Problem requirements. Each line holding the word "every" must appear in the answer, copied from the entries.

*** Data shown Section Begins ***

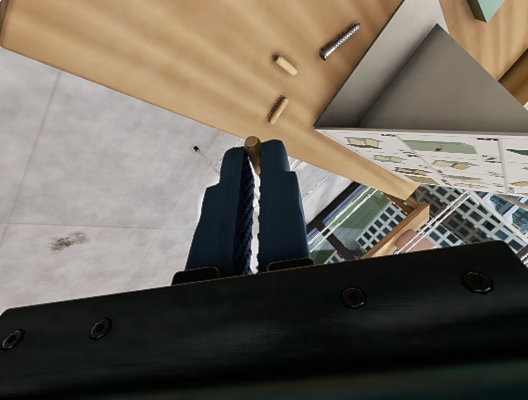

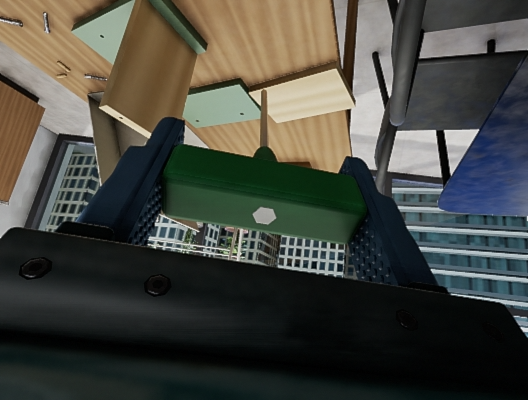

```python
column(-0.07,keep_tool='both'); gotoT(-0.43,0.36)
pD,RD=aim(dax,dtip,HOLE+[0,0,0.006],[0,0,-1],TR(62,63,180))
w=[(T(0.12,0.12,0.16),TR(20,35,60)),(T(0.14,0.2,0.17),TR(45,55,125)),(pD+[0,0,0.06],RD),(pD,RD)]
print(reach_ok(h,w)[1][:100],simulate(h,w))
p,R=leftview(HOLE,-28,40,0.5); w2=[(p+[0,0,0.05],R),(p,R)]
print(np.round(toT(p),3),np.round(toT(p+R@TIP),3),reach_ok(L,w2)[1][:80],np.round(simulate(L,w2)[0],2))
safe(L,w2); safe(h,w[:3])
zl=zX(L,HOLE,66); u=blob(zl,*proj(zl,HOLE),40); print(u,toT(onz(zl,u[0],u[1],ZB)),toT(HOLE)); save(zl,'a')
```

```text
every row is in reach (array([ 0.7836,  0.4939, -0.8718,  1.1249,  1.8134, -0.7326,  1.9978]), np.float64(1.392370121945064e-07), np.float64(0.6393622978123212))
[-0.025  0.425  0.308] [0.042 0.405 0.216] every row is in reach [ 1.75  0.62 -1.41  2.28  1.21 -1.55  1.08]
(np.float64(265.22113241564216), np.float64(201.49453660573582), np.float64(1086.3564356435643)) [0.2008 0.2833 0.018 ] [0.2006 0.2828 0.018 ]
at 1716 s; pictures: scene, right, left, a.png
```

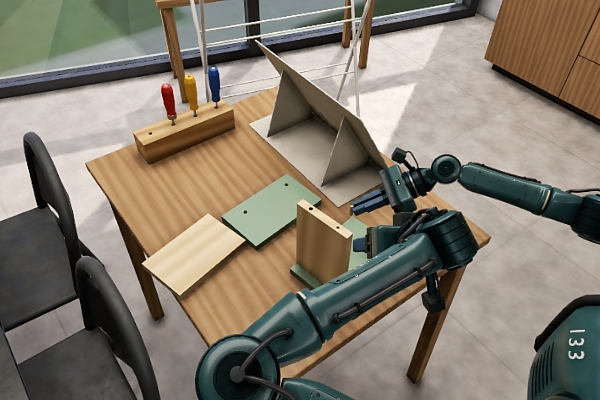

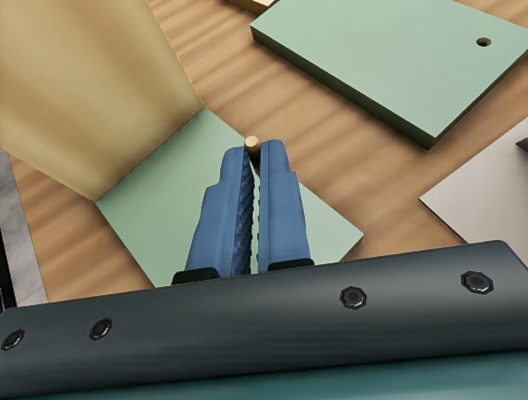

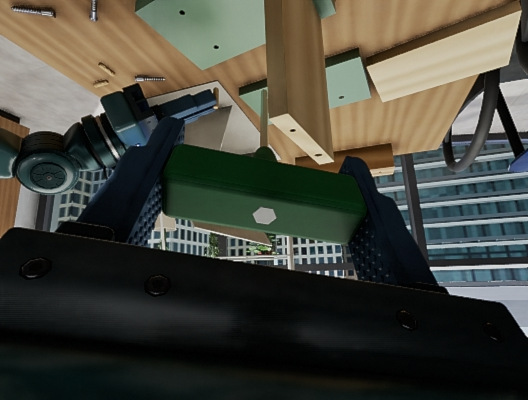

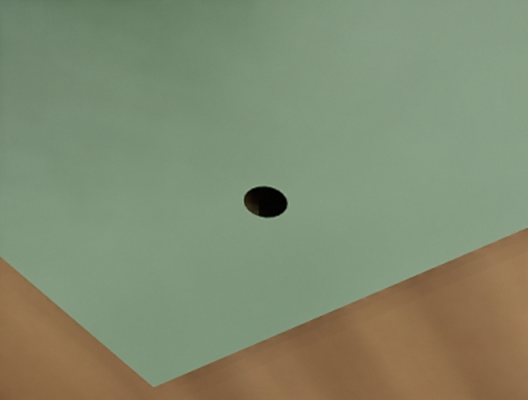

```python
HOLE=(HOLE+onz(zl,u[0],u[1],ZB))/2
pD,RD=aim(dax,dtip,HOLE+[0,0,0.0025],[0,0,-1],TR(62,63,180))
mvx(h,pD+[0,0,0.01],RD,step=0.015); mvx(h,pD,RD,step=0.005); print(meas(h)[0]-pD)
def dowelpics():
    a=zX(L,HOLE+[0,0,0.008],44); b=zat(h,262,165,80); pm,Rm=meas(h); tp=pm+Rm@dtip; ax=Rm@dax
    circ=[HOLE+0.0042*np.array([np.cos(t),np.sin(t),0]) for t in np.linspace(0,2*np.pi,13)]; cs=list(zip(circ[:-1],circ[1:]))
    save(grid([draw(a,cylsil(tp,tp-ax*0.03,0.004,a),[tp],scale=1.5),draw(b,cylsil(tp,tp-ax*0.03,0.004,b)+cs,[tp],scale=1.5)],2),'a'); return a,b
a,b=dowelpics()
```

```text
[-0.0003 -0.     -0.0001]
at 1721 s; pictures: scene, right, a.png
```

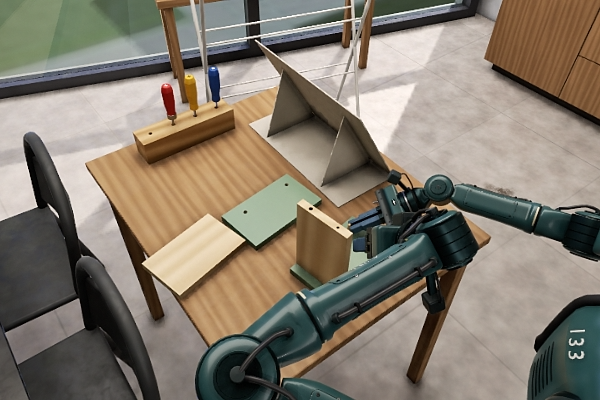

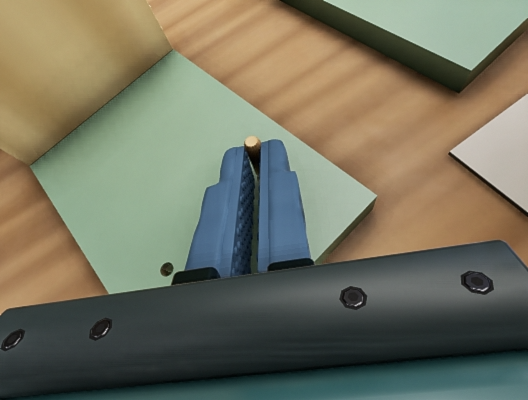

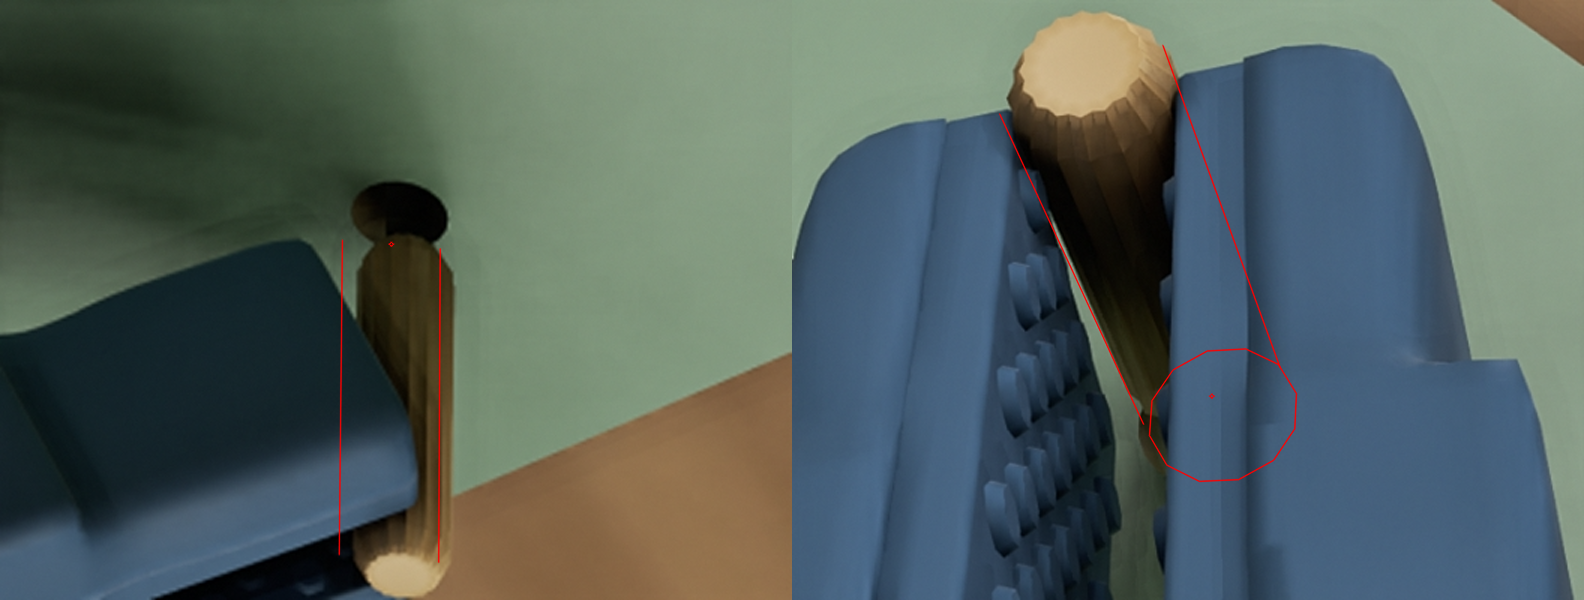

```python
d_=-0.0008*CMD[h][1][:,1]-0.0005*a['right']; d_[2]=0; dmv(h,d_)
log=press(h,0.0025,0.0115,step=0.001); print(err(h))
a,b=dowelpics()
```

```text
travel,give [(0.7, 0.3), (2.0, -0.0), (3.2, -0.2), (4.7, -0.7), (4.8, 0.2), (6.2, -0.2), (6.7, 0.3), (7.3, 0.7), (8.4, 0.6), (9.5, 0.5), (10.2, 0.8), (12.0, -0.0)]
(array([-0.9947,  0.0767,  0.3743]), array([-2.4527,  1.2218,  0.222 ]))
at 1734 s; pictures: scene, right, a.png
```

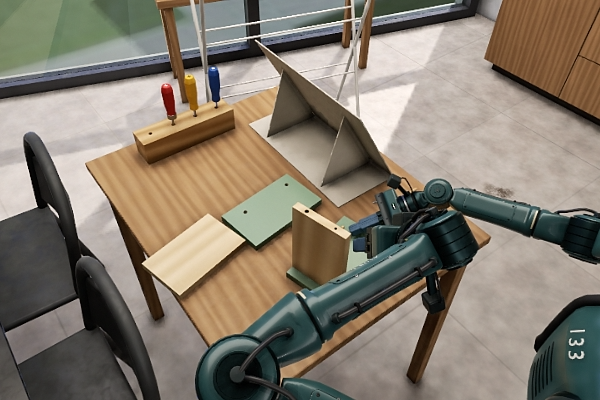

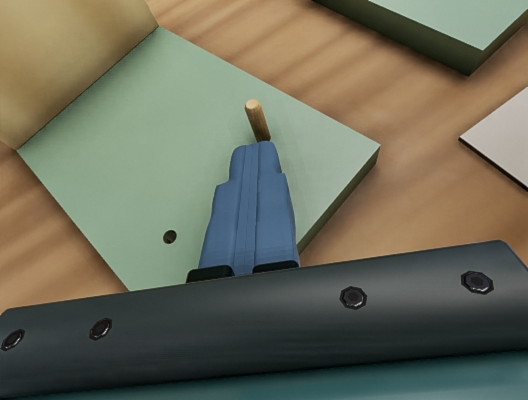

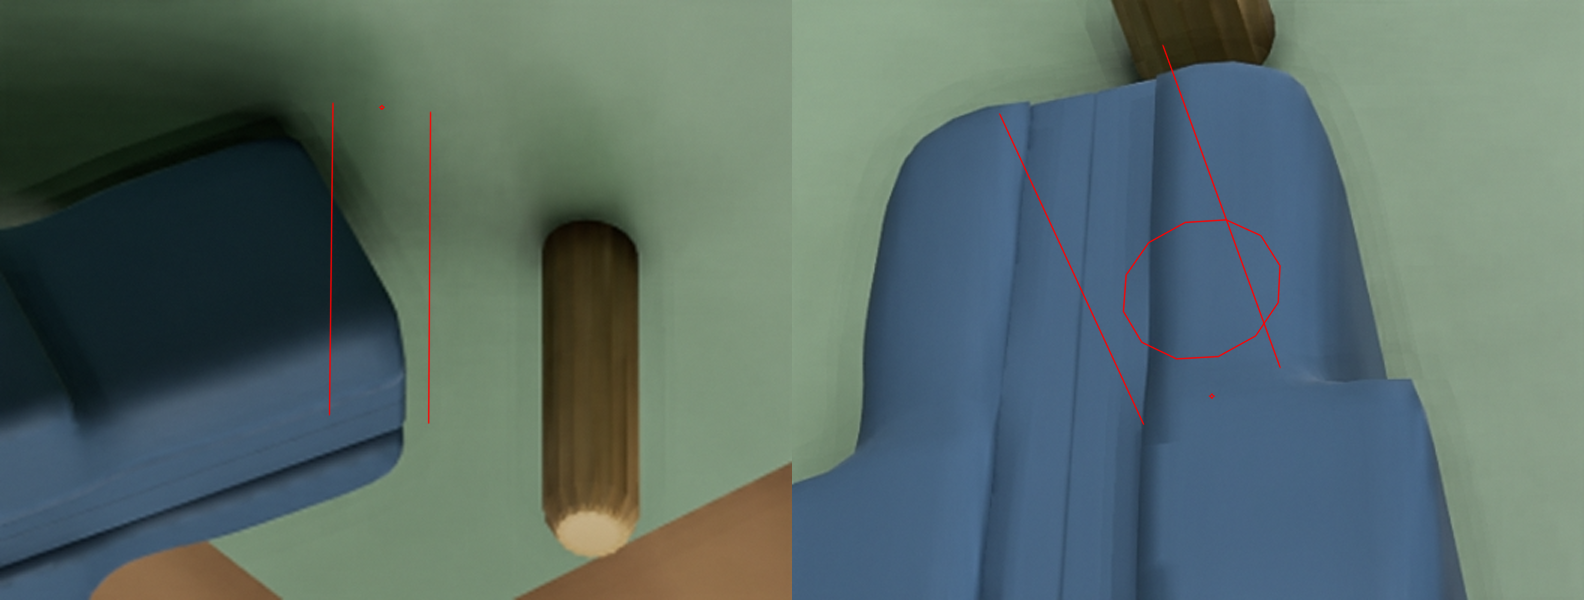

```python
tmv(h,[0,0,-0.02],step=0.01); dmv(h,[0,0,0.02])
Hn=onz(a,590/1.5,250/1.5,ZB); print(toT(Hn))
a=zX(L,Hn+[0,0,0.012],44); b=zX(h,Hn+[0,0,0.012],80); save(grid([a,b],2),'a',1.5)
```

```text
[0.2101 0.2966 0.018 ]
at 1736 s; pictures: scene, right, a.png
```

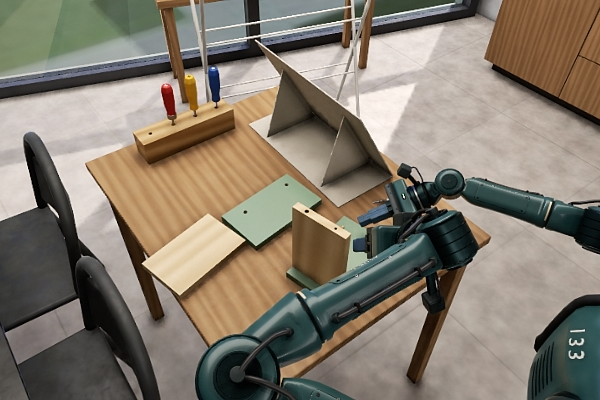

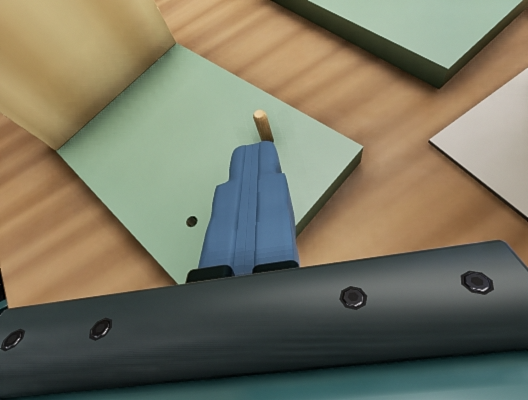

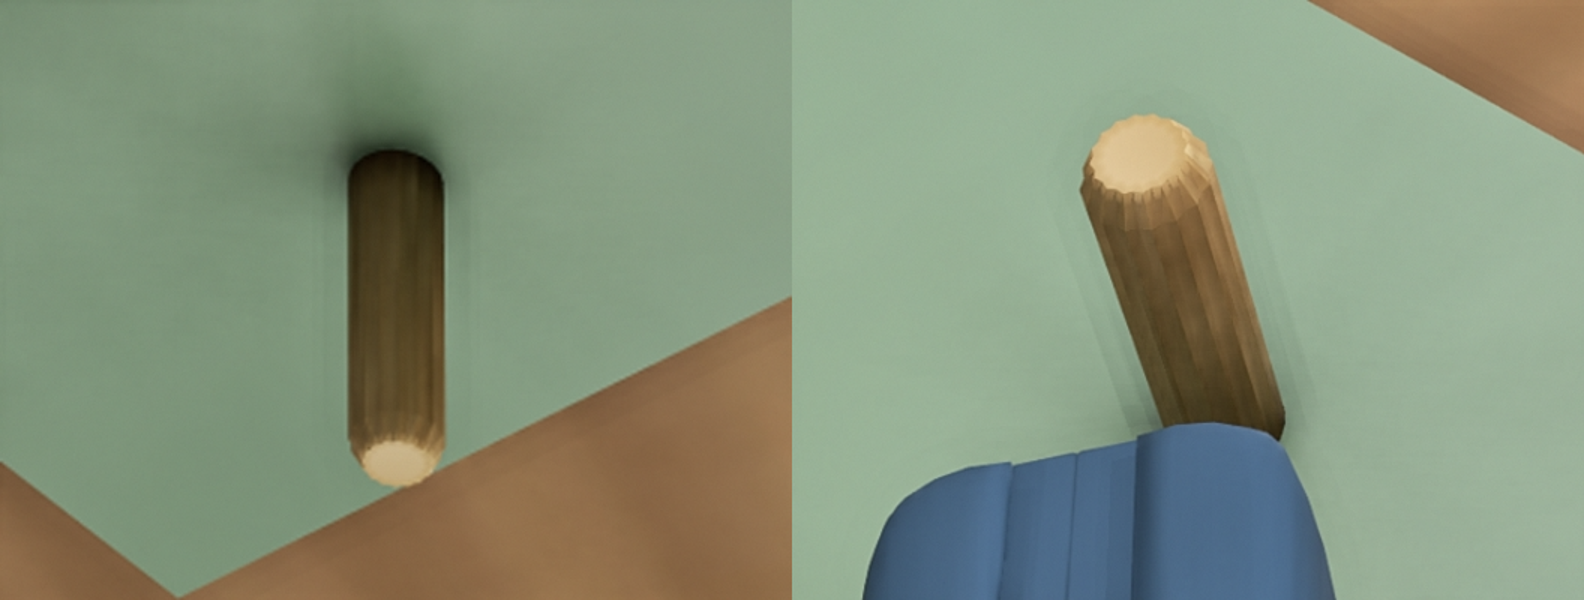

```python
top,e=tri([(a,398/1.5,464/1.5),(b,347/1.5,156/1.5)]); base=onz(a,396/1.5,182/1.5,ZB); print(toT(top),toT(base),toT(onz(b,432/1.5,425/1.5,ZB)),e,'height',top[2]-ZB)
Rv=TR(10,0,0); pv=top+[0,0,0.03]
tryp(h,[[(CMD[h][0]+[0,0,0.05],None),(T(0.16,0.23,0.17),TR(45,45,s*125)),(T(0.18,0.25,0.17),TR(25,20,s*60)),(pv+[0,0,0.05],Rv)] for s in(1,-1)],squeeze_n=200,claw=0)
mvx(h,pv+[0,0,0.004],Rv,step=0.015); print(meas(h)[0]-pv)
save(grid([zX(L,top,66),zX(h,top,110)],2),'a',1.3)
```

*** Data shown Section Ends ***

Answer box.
every row is in reach (array([ 0.7836,  0.4939, -0.8718,  1.1249,  1.8134, -0.7326,  1.9978]), np.float64(1.392370121945064e-07), np.float64(0.6393622978123212))
[-0.025  0.425  0.308] [0.042 0.405 0.216] every row is in reach [ 1.75  0.62 -1.41  2.28  1.21 -1.55  1.08]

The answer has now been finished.